Without even counting, as I have earlier written, we can find that city is literally flooded with taxi units. It is not hard to get a taxi ride in the city probably because of the proliferation of unauthorized units.

What boggles me is that there was a publicized crackdown against unauthorized units. How in the world can we expect city streets to be cleared of unauthorized taxi units if operations like that are announced beforehand if the intention is to apprehend and impound unauthorized units?

Naturally, those operating unauthorized units will simply avoid running their units during the crackdown days. I can’t help it but wonder if the crackdown was sincere or merely for show.

Unauthorized units should be strictly disallowed because they do not provide enough protection to passengers – no insurance, no authority to operate, no registration. They deprive the government of revenue because they do not pay franchise fees and taxes. They deprive the legitimate operators of commuters and a dent in their legitimate share of the business.

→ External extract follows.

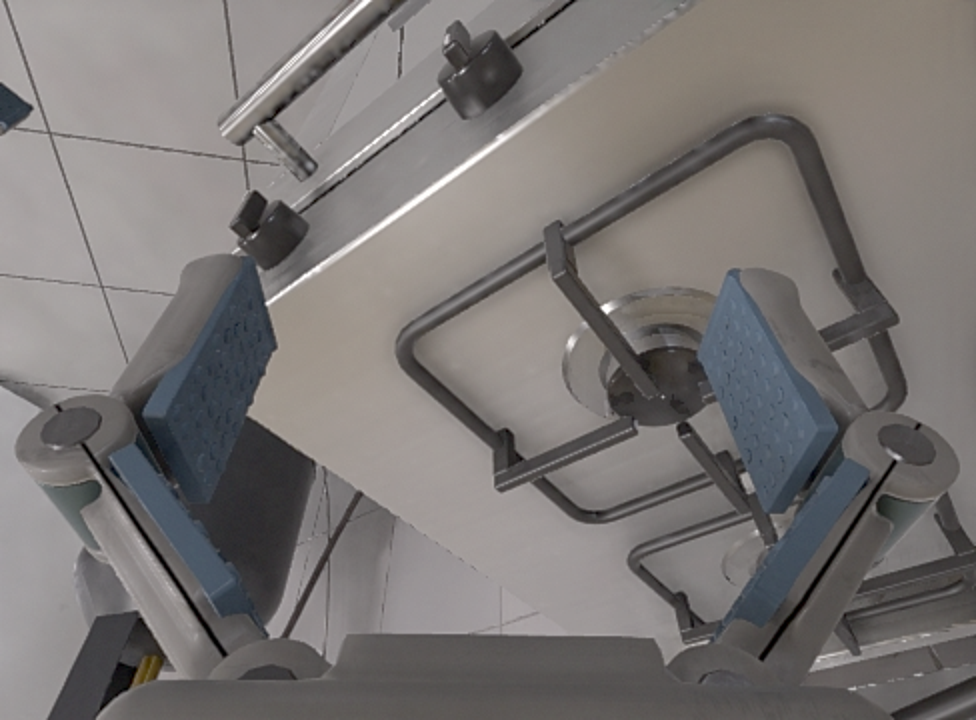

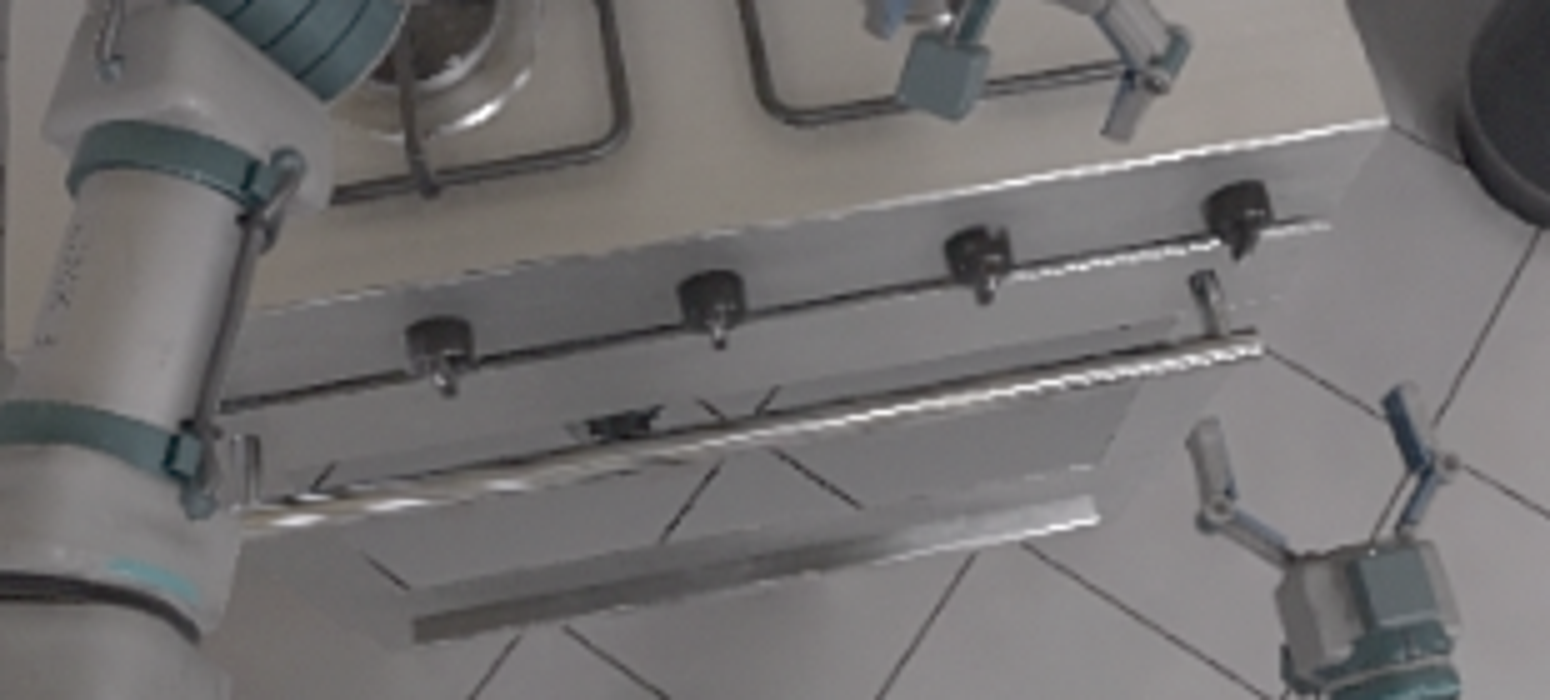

If the LTFRB, the LTO, and the RTA want to rid city streets of “colorums” (taxi, habal-habal, bao-bao, etc.), then there ought to be a relentless program to apprehend the owners and drivers of these unauthorized operations and operations should be consistent.

Easier said than done, but it can be done. (Egay Uy is a lawyer. He chairs the City’s Regulatory and Complaint Board, co-chairs with the city mayor the City Price Coordinating Council, and chairs the city’s Joint Inspection Team.  He retired as a vice president of Cepalco.)